Last Wednesday’s Budget—the last, we all hope, of a dying Administration—was a chance to begin to repair broken Britain, but the Chancellor missed it. He ignored the crisis across our public services; he also ignored public opinion, which puts those services before tax cuts. These were not decisions made in the public interest: like so many decisions over the past 14 years, they were made to manage the warring factions inside his party, regardless of the damage to our economy. The Chancellor likes to make claims about growth rates using convenient snapshots of statistics, but if we compare the last quarter for which figures have been published—quarter 4 of 2023—with four years earlier, we can forget those claims about leading the G7. According to the House of Commons Library, UK growth for that quarter was 1%, well below that in the eurozone and well behind Japan, Canada and the US. The National Institute of Economic and Social Research puts the UK’s annual growth rate at around 1.2% since 2010, roughly half the 2.3% rate seen under most of the last Labour Government.

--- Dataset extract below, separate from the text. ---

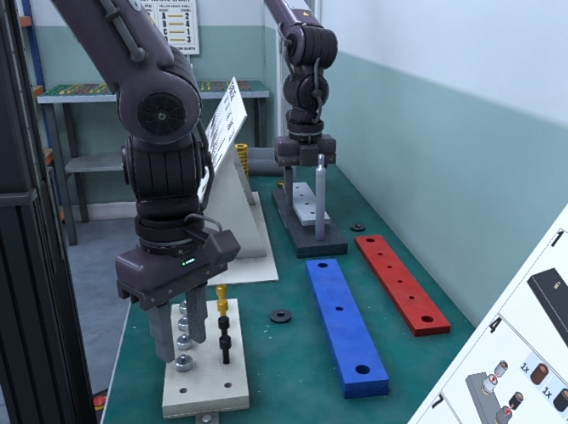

The shadow Chancellor, my right hon. Friend the Member for Leeds West (Rachel Reeves), is therefore right to focus on growth. There is no benefit in increasingly taxing an ever-diminishing cake, but it was interesting to hear the Secretary of State, the right hon. and learned Member for South East Cambridgeshire (Lucy Frazer)—who is no longer in her place—boast that UK tax as a percentage of GDP is well behind most of Europe and behind half of the G7, which it is. However, she is at odds with her Chancellor: he was looking admiringly at the US, where tax as a percentage of GDP is far lower, at 26.5%. It is a reflection of the flaws in the Chancellor’s thinking that there is no evidence from the US that it is that tax yield that has driven growth; if there is a lesson to be learned from the States, it is probably from Biden’s Inflation Reduction Act. In addition, tax in the US does not cover much of the spending that it does in the UK. Americans might have more money in their pockets, but they have to spend it on services that are funded by tax here, from refuse collection to health. The US spends much more on health than we do: 14% of GDP, compared with 9% here.

There was space to increase revenue in the Budget, but not to increase taxes on working people. Indeed, this Budget left those who could least afford it as tax losers. According to the Resolution Foundation, workers earning below £27,000—just under the average earnings in South Yorkshire—will be up to £500 a year worse off because of the combined impacts since last August of the national insurance changes, which the Chancellor likes to talk about, and the threshold changes, which he likes to ignore. Instead, the Chancellor gave a capital gains tax handout to those selling second and third properties. His tax cuts hit those struggling most with the cost of living crisis, but they leave unprotected Government Departments worse off: less money for education, less for local government, and less for most Departments. There is not enough for the NHS to pay its staff the wages that they deserve.

There were choices. We could have had a Budget that focused on public services and investment in growth; we could have had one that used the opportunity to raise taxes from those who could afford it, beyond simple game-playing on non-doms. This Budget did not do those things. It failed the country, as this Government have for 14 years. It showed again why it is time for change, and time for a general election.